Wave Dynamics

1D wave dynamics rendered on canvas

The interactive sample above is the result of researching and experimentation to model somewhat realistic wave movement and interactions. My purpose is to create an interactive 2D water surface in Unity utilizing GPU compute.

Realtime Applications and games have always struggled with rendering believeable water. There is just overwhelming amount of complexity in water interactions and everybody has a really good idea what water should look like, because it is such an integral part of our lives.

Only way to create truly realistic water would be to solve forces and movements for countless particles and then somehow render them. This is actually standard practise in offline rendering. But as one might quess, this method is not fast enough for realtime graphics 🙂


So, as for everything in realtime rendering, water must be somehow approximately modelled to convey the essence of it.


There are of course many different ways to approximate wave movement. I will be describing the method that I used to produce the sample above.
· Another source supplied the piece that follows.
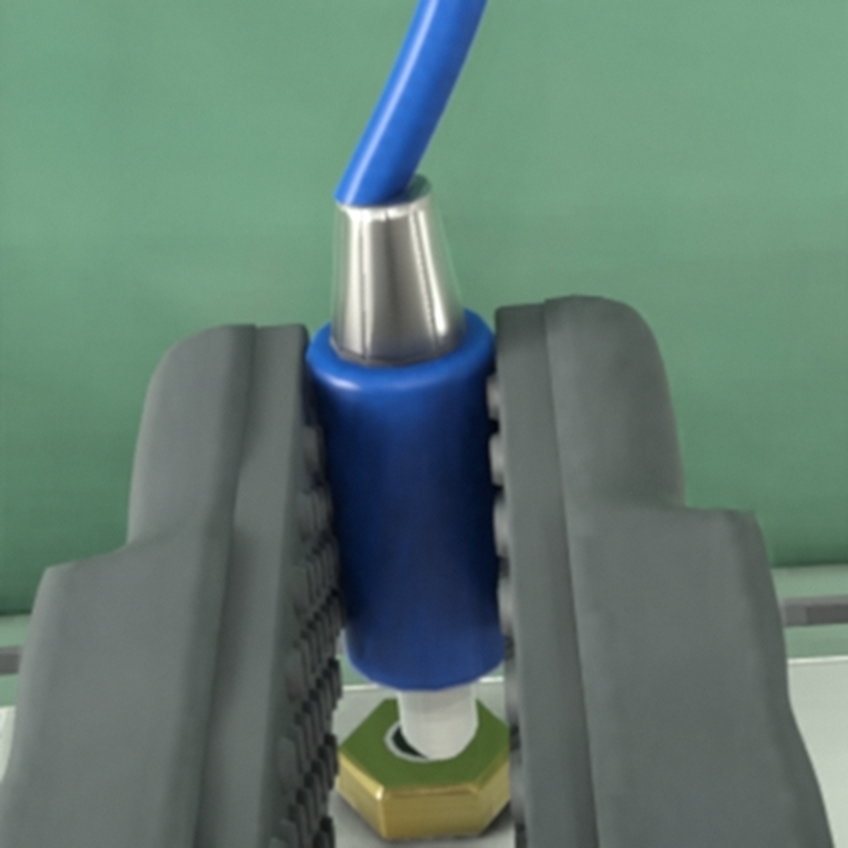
The most visual property of a wave is its height. Other properties such as compression, surface tension, depth of the water, surface profile under water, etc are important for absolute realism but can be ignored, because their effects are not as visible as wave height. So only height must be stored to describe our wave.

Of course water waves do not only oscillate in spatial dimensions but also in time. This means that we also need to store the height at last frame to calculate velocities.

The algorithm itself is very simplistic;

on every frame {
    calculate and apply velocities.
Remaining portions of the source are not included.